Soldiers on ground, Op Pitting ongoing to evacuate British nationals and eligible Afghans from Afghanistan following the 2021 Taliban offensive 20210822 CREDIT MOD.jpg
Pictured are soldiers on the ground during Op Pitting, an exercise that evacuated British nationals and eligible Afghans from Afghanistan in 2021 (Picture: MOD).
Politics

Tobias Ellwood condemned by Tories for promoting improved relationship with Taliban

Soldiers on ground, Op Pitting ongoing to evacuate British nationals and eligible Afghans from Afghanistan following the 2021 Taliban offensive 20210822 CREDIT MOD.jpg
Pictured are soldiers on the ground during Op Pitting, an exercise that evacuated British nationals and eligible Afghans from Afghanistan in 2021 (Picture: MOD).

Senior Tory MPs have condemned their colleague Tobias Ellwood for his "utterly bizarre" visit to Afghanistan.

Defence Select Committee chairman Mr Ellwood shared a video on Twitter on Monday night in which he called for the UK to re-open its embassy in Taliban-controlled Afghanistan, following a visit to the country.

Conservative former leader Sir Iain Duncan Smith claimed the video was "not a very welcome statement", while Conservative defence committee member Mark Francois said Mr Ellwood should be "very careful" in expressing his views if he wanted to remain as chair of the committee.

As the Commons heard an update on the accommodation of Afghan refugees in the UK, Sir Iain said: "I do want to ask him also peculiarly, has he seen the remarks of the Member for Bournemouth East (Mr Ellwood) in Afghanistan in which he has referred to Afghanistan as peaceful and stable and that we should welcome all of this?

"I saw that an Afghan woman who remained nameless promptly wrote on his Twitter 'shocked'. She said, 'Afghan women have been thrown to the wolves and that is referred to as peace'.

"Does he agree with me, it is not a very welcome statement to have made given the terrible time that those women have had and the persecutions that have taken place in Afghanistan?"

Mr Ellwood, on Monday, writing in the Telegraph, said Britain should reopen its embassy in Kabul and negotiate with the Taliban.

He said he is "far from" being a "Taliban appeaser" and said 20 years ago his brother was killed by Islamic extremists.

But Mr Ellwood, who is also a lieutenant colonel in the Army Reserve, said that during a recent trip to Afghanistan, he "witnessed unreported compromises the war-exhausted nation is currently willing to accept".

Op Pitting currently ongoing to evacuate British nationals and eligible Afghans from Afghanistan following the 2021 Taliban offensive 21082021 CREDIT MOD.jpg
Operation Pitting saw more than 1,000 troops, diplomats, and officials dispatched to Afghanistan to rescue UK nationals and Afghan allies (Picture: MOD).

Mr Francois, a former defence minister, later said: "I hardly need remind the minister, as he fought in Afghanistan, but I will take the liberty of reminding the House, we lost over 450 personnel killed in that theatre, and thousands more sustained unfortunately life-changing injuries."

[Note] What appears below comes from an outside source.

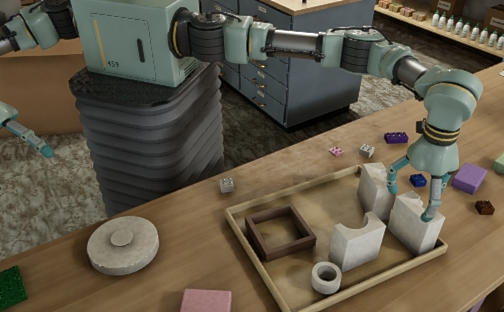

He added: "Last night, following a visit to Afghanistan, he (Mr Ellwood) posted an utterly bizarre video lauding the Taliban's management of the country.

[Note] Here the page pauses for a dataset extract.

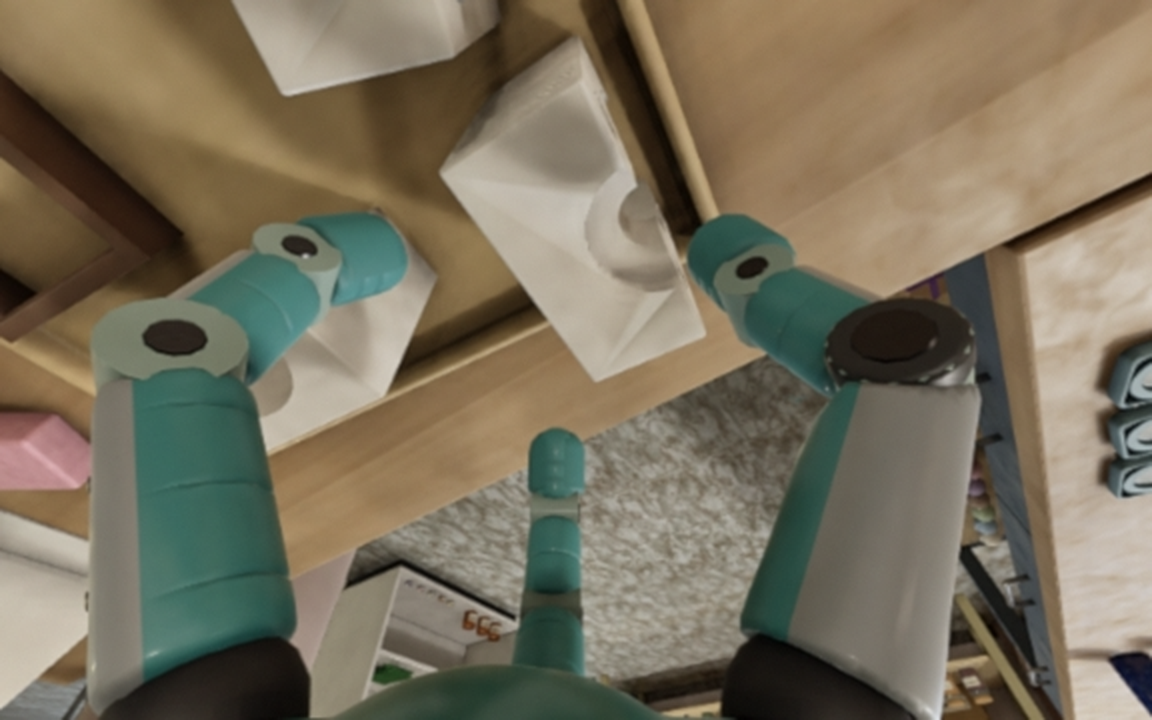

"Something which was described by a fellow member of the defence committee to me barely an hour ago as a 'wish-you-were-here video', in which he made no mention of the fact that the Taliban are still attempting to identify and kill Afghan citizens who helped our Armed Forces, and also makes no specific mention of the fact that young girls in Afghanistan don’t even have the right to go to school under that government.

"I wish to make plain on behalf of the committee, he was speaking for himself, even though he used the title of chairman of our committee in a number of associated articles. Not in our name."

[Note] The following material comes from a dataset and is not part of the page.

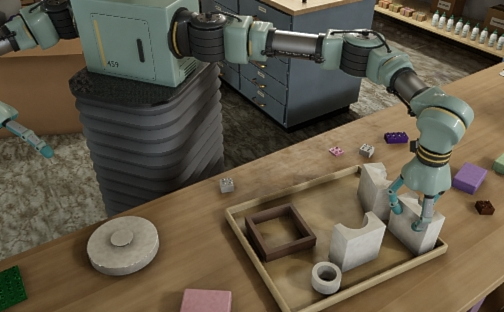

Mr Francois went on: "He is entitled to have whatever bizarre opinions he wants, but does the minister agree with me that any select committee chairman who wants to remain a select committee chairman should be very careful to say when he is speaking for himself, not even implying that he is speaking for a group of other people who barely agreed with a word he said?"

Watch: Story of British military's Afghanistan evacuation mission.

Veterans minister Johnny Mercer responded: "I think members do have to be extremely careful around identifying when they are speaking for themselves or when they are representing a group of individuals and elected members of this House.

"As I said previously, the Government's position remains unchanged. The fall of Afghanistan was a tragedy, the Taliban, we fought them for many years, 457 British service personnel lost their lives in Afghanistan in pursuit of freedom and peace, and women's rights that are all not in Afghanistan today."

In his video, Mr Ellwood claimed that security in Afghanistan had "vastly improved" since the Taliban had returned to power, and suggested Western countries should "incrementally" encourage the uptake of women's rights by engaging with the new regime.

"After Nato's dramatic departure, should the West now engage with the Taliban?" he asked. "You quickly appreciate this war-weary nation is, for the moment, accepting a more authoritarian leadership in exchange for stability."